This is a review and detailed measurements of Bang & Olufsen (B&O) Beolab 20 speaker. It was kindly drop shipped to me by a member and costs US $15,000.
You expect out of box industrial design from B&O and that is what they deliver. The Beolab 20 is an active, 3-way, sealed design. The woofer and mid-range are behind the cone cloth. The tweeter is unusual in the way it fires up into an acoustic lens of sorts:
The back side is made out of some kind of rubber (?) with a panel that removes to expose the inputs, power, etc.:
I was disappointed in the look, feel and component selections there. As you may be able to see, there is dust on the lower shelf. The RCA connectors are the ultra-cheap looking tin coated ones instead of gold. The dip switches work but again, don't give the feeling of luxury. On the positive from there is support for wireless streaming in the form of WISA (but sadly not bluetooth). And digital input. This requires synchronization between the two speaker which they are doing with a toslink out to the other speaker. And then you would need some kind of volume control.

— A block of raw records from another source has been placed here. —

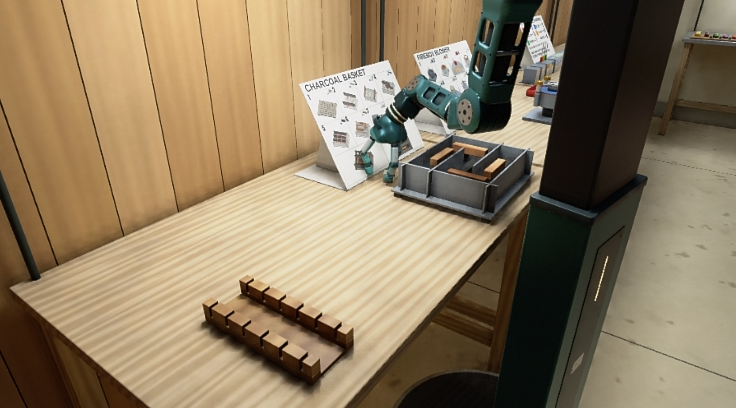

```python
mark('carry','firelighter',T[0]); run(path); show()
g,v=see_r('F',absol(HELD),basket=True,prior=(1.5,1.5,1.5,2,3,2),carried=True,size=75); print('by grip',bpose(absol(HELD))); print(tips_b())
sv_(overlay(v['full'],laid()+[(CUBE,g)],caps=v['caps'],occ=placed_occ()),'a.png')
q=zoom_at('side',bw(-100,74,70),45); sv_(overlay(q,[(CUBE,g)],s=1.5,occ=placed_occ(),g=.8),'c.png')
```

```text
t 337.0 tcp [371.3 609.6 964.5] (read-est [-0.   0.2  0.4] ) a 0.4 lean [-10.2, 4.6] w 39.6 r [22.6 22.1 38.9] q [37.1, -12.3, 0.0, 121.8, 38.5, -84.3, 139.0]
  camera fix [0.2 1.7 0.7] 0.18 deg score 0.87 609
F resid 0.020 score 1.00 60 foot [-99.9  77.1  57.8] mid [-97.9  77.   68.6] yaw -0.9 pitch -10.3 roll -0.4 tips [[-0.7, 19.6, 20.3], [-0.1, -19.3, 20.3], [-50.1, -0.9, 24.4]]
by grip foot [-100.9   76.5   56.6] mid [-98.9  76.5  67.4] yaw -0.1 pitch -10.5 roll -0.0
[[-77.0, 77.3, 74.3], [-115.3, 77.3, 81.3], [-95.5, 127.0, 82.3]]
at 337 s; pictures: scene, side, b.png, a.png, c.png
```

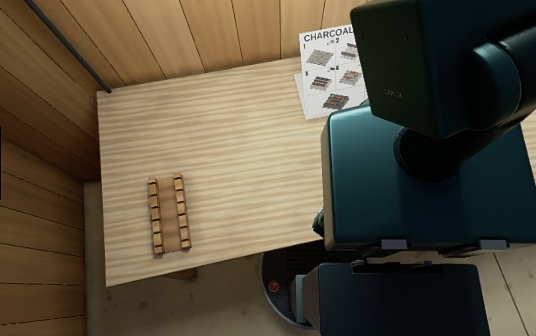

The measurements you are about to see are generated by the Klippel Near-field Scanner (NFS). Critical measurements are made anechoic with others being in-room. Temperature of the measurement room was rather low at 57 degrees F. Reference axis was that of the tweeter. Speaker was tested with he switches as you see with the Free-space selection. Even though I have two speakers, listening tests per research was performed using a single one.
Beolab 20 Measurements
Let's start as usual with our anechoic, CEA-2034 standard compliant frequency response measurements:
Wow, I don't think I have measured a speaker that goes essentially flat down 20 Hz and especially one in this compact size! That is the good news. The bad news is that there is fair amount of variations, resonances and disturbances along the way. The plurality of these will make it difficult to develop an EQ for this speaker. We can see clues to some of these issues in our near-field measurements of each driver:
Note that I could not visually located the mid-range so that response may be approximate. But the woofer is not and we can see resonant peaks. The mid-range's upper spectrum also has a lot of ups and downs. And there is peaking in the tweeter as well. I am assuming DSP is used in this speaker. If so, surprising that they have not attempted to quell these variations with better crossovers and filtering.

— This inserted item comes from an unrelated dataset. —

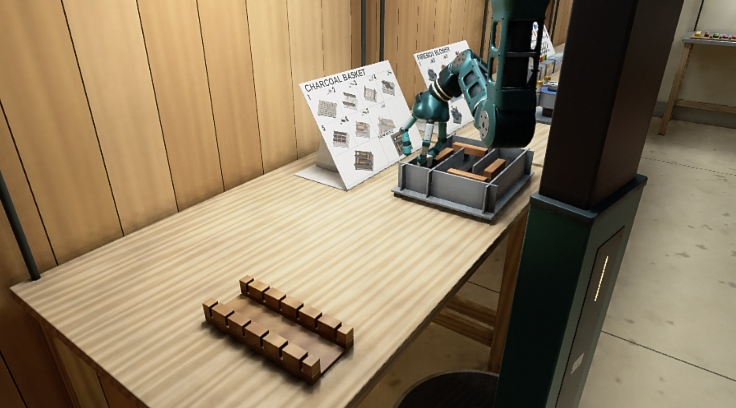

Back to CEA-2034, here is our early window response which again, doesn't look all that nice:
So naturally our combined predicted in-room response has issues:
There is large variation in dispersion of the speaker:
I was surprised and disappointed to see the super narrowing of the tweeter response above 8 to 10 kHz.
Vertically we have a very messy situation:
So much going on outside of our solid areas indicating secondary diffraction and such.
Distortion is not bad at 86 dBSPL but gets worse at an odd position in response:
I looked at woofer response and it was not the cause of the peaking around 800 Hz. Instead, it seems to be the midrange that is complaining:
It is also responsible for multiple resonances up high which we saw in near-field response of the driver.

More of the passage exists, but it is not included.